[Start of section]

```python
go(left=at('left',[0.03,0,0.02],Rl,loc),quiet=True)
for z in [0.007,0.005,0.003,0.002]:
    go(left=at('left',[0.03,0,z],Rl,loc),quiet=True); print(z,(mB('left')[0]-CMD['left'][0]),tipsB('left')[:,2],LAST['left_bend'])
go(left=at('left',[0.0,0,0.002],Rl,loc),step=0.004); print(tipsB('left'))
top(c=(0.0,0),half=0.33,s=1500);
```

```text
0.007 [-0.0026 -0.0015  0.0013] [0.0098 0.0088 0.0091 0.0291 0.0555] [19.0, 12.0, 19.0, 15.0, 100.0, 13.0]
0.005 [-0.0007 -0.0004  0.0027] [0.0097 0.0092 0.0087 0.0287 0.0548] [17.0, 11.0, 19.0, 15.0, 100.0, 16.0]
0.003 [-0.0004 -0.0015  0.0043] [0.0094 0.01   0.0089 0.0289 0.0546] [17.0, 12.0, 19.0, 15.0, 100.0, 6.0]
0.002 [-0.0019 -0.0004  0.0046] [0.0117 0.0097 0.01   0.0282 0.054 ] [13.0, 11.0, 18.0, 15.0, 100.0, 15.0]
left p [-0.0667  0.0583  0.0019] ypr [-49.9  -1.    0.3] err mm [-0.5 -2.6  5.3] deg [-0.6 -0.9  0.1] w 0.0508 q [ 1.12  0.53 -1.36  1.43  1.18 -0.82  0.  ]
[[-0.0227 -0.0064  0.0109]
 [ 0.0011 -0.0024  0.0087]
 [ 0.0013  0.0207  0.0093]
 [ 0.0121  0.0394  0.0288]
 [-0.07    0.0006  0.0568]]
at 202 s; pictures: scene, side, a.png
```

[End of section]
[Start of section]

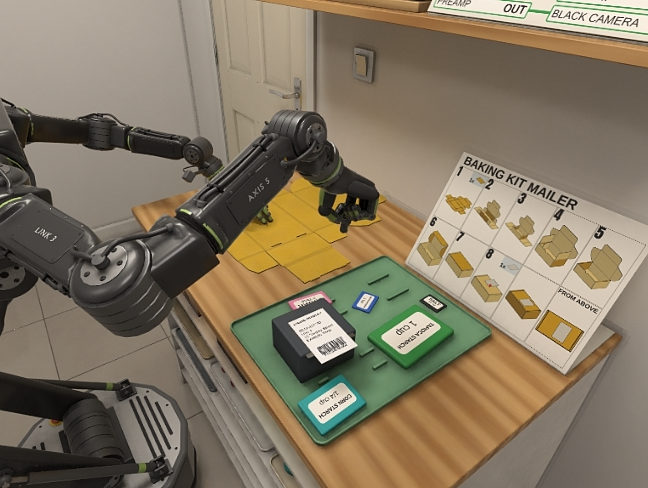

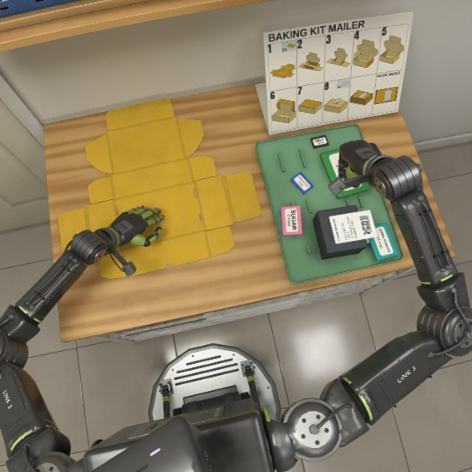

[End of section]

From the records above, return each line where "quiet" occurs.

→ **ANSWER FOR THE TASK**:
go(left=at('left',[0.03,0,0.02],Rl,loc),quiet=True)
    go(left=at('left',[0.03,0,z],Rl,loc),quiet=True); print(z,(mB('left')[0]-CMD['left'][0]),tipsB('left')[:,2],LAST['left_bend'])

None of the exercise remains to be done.